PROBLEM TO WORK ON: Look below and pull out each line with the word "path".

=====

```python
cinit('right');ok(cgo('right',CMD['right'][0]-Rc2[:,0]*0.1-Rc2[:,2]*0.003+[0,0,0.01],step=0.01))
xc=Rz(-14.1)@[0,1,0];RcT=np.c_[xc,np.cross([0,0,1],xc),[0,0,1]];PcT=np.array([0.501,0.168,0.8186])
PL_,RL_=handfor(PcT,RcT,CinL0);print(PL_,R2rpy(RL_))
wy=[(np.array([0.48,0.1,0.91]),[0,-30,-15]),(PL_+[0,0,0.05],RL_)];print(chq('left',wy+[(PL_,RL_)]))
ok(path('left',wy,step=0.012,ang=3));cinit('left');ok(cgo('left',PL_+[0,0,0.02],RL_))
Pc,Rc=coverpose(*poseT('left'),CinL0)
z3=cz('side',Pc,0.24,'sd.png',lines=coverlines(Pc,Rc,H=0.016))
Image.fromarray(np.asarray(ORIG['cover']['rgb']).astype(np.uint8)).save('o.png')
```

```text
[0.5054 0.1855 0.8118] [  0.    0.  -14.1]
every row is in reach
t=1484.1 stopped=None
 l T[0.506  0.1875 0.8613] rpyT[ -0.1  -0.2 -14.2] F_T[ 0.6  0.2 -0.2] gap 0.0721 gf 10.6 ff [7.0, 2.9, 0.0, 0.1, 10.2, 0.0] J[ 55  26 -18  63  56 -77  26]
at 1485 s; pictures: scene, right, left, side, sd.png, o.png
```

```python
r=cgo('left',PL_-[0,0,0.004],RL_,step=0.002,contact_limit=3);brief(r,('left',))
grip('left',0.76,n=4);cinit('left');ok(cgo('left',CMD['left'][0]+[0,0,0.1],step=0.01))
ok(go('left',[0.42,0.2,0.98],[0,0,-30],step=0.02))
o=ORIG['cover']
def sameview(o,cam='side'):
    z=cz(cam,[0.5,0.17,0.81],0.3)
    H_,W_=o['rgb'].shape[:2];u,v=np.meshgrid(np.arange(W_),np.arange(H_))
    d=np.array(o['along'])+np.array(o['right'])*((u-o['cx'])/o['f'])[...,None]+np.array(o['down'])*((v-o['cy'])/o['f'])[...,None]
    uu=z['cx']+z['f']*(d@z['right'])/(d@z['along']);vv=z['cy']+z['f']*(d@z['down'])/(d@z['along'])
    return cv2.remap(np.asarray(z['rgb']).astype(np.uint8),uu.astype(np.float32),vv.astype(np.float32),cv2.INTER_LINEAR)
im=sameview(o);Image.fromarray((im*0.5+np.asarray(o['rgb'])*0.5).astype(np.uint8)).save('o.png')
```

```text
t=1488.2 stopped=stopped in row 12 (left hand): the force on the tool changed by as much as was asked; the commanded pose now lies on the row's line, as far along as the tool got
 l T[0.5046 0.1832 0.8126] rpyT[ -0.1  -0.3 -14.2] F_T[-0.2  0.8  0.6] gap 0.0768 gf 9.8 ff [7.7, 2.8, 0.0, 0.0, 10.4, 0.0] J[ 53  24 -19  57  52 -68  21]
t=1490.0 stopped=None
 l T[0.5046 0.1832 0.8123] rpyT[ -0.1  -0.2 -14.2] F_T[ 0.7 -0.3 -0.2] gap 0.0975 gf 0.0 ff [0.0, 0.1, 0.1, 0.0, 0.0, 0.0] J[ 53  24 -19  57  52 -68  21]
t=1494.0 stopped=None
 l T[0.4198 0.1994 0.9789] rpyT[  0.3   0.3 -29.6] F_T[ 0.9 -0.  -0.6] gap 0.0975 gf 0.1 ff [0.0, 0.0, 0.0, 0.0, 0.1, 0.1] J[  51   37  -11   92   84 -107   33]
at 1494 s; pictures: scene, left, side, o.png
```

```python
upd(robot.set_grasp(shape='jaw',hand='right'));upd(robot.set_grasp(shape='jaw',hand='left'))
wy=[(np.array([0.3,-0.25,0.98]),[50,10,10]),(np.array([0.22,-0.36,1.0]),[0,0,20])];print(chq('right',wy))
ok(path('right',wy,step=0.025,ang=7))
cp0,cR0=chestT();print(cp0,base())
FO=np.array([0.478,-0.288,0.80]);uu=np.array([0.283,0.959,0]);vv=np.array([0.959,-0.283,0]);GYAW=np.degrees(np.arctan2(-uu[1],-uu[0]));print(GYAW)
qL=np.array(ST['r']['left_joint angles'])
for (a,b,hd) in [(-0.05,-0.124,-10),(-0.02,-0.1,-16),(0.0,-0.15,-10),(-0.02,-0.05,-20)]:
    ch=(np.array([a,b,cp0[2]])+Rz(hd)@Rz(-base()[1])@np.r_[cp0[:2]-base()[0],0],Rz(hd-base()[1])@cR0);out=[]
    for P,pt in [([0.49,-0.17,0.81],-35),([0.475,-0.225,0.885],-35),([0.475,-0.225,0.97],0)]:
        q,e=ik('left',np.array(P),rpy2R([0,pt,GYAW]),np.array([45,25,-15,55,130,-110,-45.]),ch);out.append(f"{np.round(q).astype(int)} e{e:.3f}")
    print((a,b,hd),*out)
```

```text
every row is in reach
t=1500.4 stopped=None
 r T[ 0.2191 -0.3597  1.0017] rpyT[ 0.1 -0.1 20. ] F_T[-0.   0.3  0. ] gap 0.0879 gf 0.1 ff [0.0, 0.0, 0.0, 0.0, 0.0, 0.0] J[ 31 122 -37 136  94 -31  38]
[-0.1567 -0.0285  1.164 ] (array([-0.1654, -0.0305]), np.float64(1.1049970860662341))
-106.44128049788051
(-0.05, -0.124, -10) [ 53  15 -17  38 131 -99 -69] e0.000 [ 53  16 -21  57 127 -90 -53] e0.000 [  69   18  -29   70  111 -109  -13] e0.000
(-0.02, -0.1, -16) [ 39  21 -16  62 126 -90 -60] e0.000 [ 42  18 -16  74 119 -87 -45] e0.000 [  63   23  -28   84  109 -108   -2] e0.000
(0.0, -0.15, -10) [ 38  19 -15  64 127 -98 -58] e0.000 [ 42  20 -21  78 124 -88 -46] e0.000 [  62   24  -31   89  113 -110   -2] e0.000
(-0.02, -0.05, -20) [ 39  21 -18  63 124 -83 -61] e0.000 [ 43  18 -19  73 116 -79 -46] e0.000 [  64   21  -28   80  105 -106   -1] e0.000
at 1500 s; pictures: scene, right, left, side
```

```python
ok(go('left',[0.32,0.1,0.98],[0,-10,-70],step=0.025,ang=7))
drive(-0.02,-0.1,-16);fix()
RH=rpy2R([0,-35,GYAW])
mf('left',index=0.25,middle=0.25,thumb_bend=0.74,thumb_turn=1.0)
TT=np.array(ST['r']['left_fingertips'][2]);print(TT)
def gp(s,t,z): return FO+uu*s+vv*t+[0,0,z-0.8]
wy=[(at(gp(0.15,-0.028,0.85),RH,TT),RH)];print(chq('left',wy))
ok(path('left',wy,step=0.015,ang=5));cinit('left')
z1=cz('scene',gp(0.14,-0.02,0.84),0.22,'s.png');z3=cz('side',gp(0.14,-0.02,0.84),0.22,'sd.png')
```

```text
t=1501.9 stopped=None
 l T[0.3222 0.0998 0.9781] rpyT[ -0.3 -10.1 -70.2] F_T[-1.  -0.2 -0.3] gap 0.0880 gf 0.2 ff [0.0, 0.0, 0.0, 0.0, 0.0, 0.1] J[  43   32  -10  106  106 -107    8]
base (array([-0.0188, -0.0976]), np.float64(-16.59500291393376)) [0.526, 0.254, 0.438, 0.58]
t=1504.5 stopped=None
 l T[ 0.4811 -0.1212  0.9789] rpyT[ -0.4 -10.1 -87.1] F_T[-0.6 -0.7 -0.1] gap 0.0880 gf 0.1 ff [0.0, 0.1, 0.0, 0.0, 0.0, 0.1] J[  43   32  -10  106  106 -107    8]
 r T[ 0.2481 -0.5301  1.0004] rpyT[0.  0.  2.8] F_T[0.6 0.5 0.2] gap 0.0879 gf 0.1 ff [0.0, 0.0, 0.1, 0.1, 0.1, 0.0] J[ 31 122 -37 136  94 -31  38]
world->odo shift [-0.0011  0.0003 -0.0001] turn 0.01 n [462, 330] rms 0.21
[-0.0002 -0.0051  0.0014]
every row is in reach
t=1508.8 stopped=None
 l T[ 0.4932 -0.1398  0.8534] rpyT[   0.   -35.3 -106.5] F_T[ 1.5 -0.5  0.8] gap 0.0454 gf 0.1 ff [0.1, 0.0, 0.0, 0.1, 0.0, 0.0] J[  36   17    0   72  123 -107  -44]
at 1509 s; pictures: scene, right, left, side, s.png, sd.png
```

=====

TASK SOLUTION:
ok(path('left',wy,step=0.012,ang=3));cinit('left');ok(cgo('left',PL_+[0,0,0.02],RL_))
ok(path('right',wy,step=0.025,ang=7))
ok(path('left',wy,step=0.015,ang=5));cinit('left')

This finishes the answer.